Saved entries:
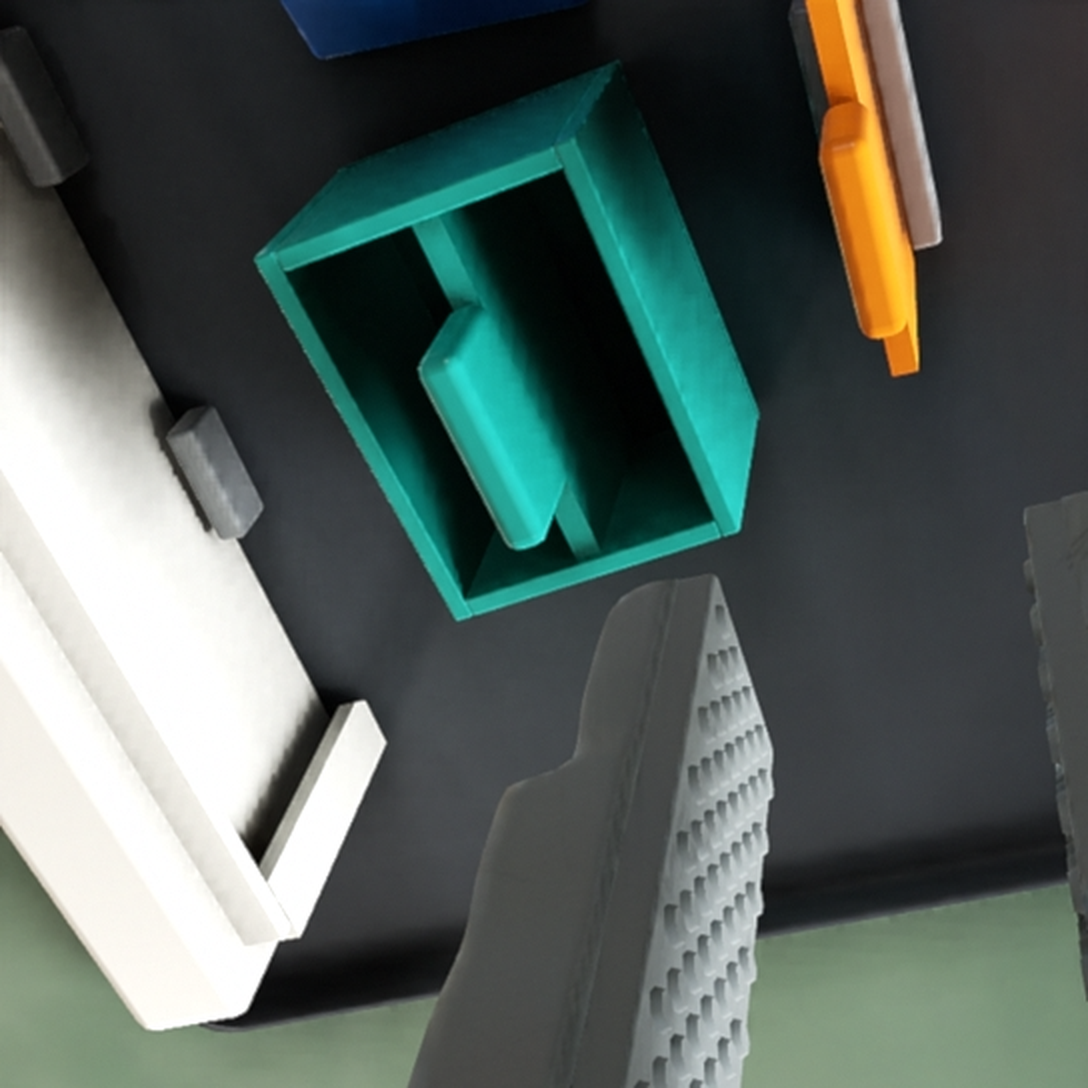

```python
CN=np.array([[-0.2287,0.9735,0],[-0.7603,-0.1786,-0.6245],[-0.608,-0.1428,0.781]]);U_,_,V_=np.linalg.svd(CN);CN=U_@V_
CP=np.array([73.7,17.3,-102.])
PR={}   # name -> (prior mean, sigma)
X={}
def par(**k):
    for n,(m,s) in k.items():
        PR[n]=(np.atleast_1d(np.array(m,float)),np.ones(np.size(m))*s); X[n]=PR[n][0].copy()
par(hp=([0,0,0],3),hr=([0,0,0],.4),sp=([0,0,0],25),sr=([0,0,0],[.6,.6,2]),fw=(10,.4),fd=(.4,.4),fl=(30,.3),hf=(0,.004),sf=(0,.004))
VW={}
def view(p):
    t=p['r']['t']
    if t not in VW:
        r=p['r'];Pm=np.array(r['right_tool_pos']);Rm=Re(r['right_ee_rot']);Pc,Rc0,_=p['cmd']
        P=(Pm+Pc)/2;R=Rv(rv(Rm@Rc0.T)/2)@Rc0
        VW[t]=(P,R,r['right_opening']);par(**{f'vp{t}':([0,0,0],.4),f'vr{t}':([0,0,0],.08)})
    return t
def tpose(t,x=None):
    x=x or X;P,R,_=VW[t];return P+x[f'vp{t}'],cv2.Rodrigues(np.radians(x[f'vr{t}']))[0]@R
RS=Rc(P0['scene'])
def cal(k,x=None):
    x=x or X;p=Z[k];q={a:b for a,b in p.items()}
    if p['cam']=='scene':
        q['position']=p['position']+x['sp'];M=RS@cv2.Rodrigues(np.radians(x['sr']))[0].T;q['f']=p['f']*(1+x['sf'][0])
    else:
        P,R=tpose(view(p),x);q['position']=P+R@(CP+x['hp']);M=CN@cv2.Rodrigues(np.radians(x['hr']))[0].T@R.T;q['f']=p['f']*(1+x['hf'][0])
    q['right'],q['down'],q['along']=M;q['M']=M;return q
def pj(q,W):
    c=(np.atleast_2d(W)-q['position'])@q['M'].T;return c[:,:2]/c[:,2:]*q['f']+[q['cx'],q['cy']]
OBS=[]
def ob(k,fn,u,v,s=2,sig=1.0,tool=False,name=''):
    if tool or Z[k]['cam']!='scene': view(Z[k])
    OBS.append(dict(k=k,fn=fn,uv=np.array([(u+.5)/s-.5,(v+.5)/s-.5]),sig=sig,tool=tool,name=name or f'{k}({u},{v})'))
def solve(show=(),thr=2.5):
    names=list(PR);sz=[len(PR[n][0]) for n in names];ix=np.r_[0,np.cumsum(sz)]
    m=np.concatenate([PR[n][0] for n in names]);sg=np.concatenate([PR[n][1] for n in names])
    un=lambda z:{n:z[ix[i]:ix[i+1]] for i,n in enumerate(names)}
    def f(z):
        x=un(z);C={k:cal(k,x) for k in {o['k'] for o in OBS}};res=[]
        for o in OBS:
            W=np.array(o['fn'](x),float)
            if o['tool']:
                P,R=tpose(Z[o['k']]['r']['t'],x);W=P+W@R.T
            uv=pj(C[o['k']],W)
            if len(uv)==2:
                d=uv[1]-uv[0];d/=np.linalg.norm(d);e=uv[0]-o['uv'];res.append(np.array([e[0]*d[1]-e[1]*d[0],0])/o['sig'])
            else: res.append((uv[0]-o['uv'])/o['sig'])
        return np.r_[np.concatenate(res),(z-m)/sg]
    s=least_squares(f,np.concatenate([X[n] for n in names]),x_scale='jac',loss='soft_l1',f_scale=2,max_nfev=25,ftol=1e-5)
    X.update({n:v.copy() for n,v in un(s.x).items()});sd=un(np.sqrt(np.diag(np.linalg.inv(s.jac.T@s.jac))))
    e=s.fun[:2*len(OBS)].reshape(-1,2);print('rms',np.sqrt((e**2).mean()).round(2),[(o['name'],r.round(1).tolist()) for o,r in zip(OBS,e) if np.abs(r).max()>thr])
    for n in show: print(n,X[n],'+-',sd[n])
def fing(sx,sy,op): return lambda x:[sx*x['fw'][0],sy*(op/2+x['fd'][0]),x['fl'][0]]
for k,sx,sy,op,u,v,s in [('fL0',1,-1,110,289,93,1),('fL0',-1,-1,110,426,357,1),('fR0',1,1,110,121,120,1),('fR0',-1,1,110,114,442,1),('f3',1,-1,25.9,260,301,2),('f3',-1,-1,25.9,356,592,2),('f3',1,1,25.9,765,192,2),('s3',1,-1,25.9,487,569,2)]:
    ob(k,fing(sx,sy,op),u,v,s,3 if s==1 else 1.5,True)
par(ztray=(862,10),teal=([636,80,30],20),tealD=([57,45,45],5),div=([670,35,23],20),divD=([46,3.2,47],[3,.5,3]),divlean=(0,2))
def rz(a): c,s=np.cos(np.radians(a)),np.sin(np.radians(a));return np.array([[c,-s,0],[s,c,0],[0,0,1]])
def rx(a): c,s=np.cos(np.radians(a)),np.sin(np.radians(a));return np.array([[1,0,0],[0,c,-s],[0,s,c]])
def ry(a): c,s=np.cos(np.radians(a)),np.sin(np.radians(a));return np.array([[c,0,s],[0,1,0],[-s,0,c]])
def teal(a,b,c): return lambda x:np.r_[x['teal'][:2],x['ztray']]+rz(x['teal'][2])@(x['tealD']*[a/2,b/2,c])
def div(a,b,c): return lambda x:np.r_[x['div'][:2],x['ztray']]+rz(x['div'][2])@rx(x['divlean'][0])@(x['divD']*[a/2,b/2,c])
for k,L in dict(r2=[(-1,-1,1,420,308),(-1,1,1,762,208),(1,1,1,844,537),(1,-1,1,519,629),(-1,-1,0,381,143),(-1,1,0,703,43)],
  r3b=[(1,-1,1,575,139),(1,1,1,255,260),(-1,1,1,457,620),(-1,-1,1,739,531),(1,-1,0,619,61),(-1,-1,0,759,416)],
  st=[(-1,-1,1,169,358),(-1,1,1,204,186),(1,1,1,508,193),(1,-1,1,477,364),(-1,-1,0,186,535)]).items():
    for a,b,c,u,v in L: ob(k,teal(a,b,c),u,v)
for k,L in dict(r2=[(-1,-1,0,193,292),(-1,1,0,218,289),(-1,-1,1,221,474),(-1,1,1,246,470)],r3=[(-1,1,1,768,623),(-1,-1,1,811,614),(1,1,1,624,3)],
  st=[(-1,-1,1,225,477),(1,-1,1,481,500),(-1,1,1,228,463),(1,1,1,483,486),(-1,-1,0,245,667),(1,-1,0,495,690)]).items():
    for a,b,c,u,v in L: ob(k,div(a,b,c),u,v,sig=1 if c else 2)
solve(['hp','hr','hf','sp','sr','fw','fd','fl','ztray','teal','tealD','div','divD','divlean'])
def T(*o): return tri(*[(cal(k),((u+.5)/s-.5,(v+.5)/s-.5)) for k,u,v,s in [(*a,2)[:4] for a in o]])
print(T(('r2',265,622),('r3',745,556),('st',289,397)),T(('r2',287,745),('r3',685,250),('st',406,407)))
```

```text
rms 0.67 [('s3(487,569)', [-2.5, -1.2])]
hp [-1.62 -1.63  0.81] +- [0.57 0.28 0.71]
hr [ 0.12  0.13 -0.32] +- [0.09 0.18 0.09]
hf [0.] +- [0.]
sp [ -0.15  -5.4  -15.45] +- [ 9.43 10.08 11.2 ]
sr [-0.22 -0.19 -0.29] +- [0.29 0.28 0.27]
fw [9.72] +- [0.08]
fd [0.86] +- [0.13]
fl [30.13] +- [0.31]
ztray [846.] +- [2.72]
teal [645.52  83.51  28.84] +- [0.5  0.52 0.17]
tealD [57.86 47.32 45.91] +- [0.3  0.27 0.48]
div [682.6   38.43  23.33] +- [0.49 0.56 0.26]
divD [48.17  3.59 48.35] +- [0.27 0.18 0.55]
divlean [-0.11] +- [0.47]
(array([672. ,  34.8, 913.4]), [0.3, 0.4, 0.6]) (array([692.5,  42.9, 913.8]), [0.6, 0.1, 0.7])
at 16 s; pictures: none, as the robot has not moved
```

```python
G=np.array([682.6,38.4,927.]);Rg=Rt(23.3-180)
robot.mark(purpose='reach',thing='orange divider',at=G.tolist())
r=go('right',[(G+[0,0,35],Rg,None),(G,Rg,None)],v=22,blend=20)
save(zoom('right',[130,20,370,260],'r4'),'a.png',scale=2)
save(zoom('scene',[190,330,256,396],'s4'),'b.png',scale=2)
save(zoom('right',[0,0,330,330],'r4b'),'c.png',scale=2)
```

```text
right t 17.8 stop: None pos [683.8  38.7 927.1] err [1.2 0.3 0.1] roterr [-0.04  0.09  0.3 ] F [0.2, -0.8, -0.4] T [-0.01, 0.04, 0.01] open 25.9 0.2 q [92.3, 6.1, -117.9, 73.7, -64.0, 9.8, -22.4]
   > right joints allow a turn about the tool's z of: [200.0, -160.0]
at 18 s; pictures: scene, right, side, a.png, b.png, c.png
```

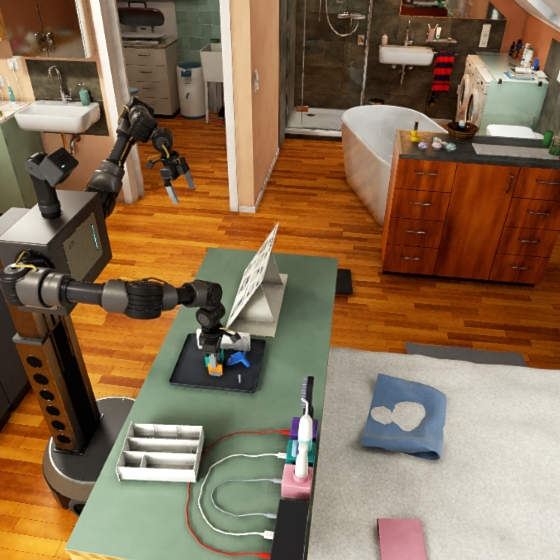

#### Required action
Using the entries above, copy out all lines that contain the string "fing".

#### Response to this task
def fing(sx,sy,op): return lambda x:[sx*x['fw'][0],sy*(op/2+x['fd'][0]),x['fl'][0]]
    ob(k,fing(sx,sy,op),u,v,s,3 if s==1 else 1.5,True)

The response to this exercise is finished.